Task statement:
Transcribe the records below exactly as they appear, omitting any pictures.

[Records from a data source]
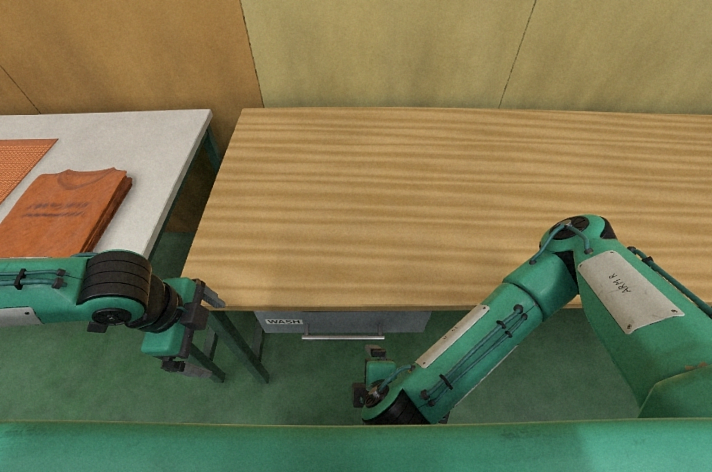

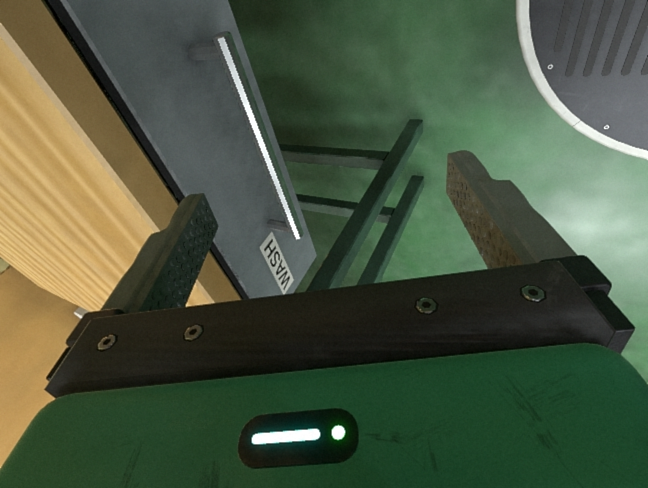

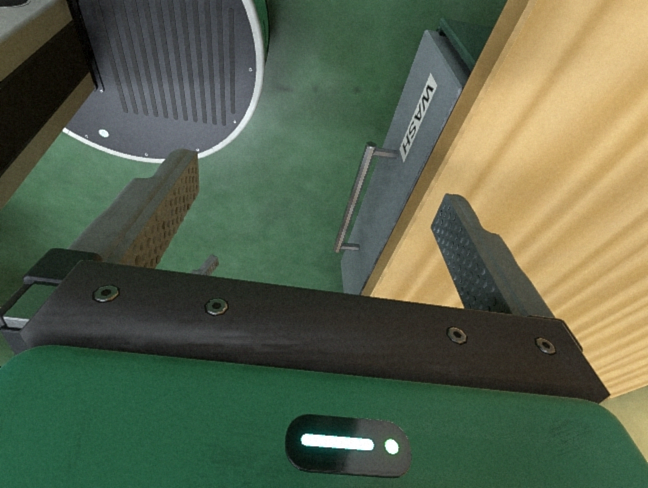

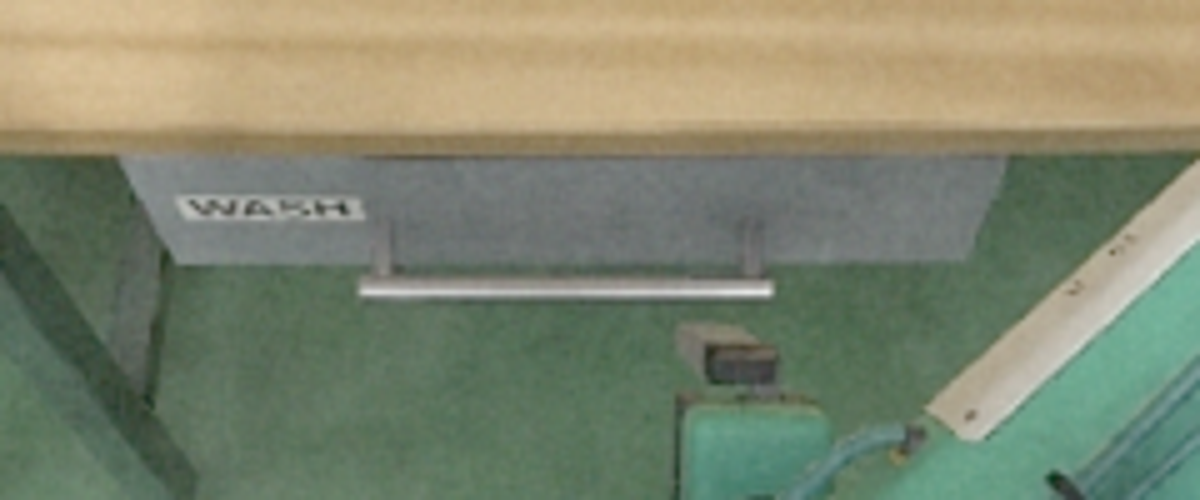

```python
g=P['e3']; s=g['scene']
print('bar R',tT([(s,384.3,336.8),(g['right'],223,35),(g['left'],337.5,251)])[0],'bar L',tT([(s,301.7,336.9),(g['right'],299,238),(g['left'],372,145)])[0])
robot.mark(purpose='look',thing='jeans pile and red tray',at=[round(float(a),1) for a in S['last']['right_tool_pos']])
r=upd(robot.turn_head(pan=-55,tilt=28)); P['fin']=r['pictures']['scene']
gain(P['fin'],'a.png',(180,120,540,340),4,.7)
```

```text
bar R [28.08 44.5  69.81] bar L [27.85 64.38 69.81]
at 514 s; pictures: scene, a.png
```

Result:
```python
g=P['e3']; s=g['scene']
print('bar R',tT([(s,384.3,336.8),(g['right'],223,35),(g['left'],337.5,251)])[0],'bar L',tT([(s,301.7,336.9),(g['right'],299,238),(g['left'],372,145)])[0])
robot.mark(purpose='look',thing='jeans pile and red tray',at=[round(float(a),1) for a in S['last']['right_tool_pos']])
r=upd(robot.turn_head(pan=-55,tilt=28)); P['fin']=r['pictures']['scene']
gain(P['fin'],'a.png',(180,120,540,340),4,.7)
```

```text
bar R [28.08 44.5  69.81] bar L [27.85 64.38 69.81]
at 514 s; pictures: scene, a.png
```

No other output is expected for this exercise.